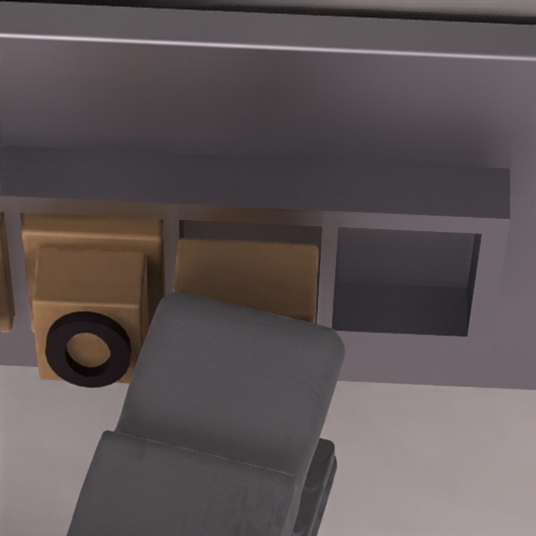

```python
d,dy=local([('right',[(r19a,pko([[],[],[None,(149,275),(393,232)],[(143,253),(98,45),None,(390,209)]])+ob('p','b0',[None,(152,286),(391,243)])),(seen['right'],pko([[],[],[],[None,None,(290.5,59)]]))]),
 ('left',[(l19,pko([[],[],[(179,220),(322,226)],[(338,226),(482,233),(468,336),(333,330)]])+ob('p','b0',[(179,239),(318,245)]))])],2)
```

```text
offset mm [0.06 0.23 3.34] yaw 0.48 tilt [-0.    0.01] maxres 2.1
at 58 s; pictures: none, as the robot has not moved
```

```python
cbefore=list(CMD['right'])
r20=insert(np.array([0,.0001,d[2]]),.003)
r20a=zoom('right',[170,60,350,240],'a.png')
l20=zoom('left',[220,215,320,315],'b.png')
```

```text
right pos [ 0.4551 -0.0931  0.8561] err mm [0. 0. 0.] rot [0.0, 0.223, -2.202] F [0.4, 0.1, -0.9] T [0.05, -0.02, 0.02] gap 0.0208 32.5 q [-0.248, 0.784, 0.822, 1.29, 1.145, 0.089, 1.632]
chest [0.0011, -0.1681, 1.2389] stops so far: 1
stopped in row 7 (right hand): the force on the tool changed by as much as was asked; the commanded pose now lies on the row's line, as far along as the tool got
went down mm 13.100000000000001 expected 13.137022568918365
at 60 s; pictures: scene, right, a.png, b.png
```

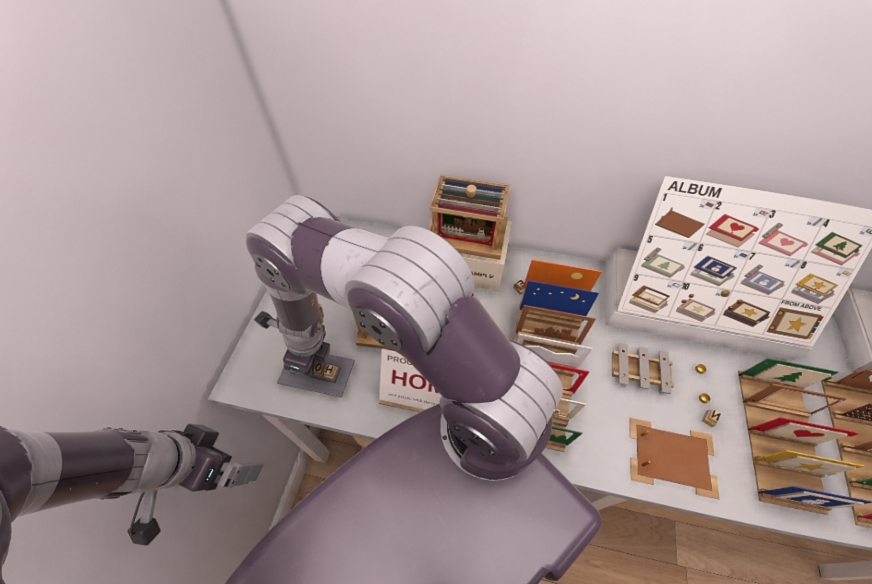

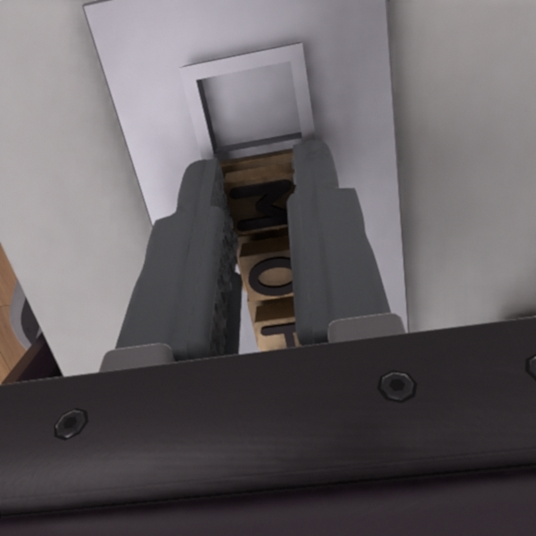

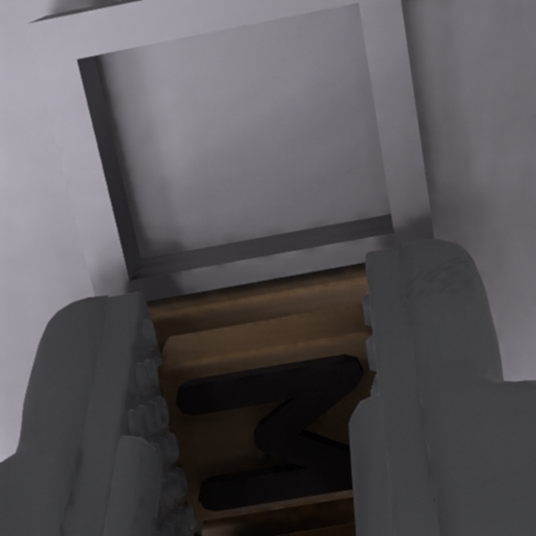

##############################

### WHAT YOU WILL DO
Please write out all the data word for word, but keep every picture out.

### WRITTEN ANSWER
```python
d,dy=local([('right',[(r19a,pko([[],[],[None,(149,275),(393,232)],[(143,253),(98,45),None,(390,209)]])+ob('p','b0',[None,(152,286),(391,243)])),(seen['right'],pko([[],[],[],[None,None,(290.5,59)]]))]),
 ('left',[(l19,pko([[],[],[(179,220),(322,226)],[(338,226),(482,233),(468,336),(333,330)]])+ob('p','b0',[(179,239),(318,245)]))])],2)
```

```text
offset mm [0.06 0.23 3.34] yaw 0.48 tilt [-0.    0.01] maxres 2.1
at 58 s; pictures: none, as the robot has not moved
```

```python
cbefore=list(CMD['right'])
r20=insert(np.array([0,.0001,d[2]]),.003)
r20a=zoom('right',[170,60,350,240],'a.png')
l20=zoom('left',[220,215,320,315],'b.png')
```

```text
right pos [ 0.4551 -0.0931  0.8561] err mm [0. 0. 0.] rot [0.0, 0.223, -2.202] F [0.4, 0.1, -0.9] T [0.05, -0.02, 0.02] gap 0.0208 32.5 q [-0.248, 0.784, 0.822, 1.29, 1.145, 0.089, 1.632]
chest [0.0011, -0.1681, 1.2389] stops so far: 1
stopped in row 7 (right hand): the force on the tool changed by as much as was asked; the commanded pose now lies on the row's line, as far along as the tool got
went down mm 13.100000000000001 expected 13.137022568918365
at 60 s; pictures: scene, right, a.png, b.png
```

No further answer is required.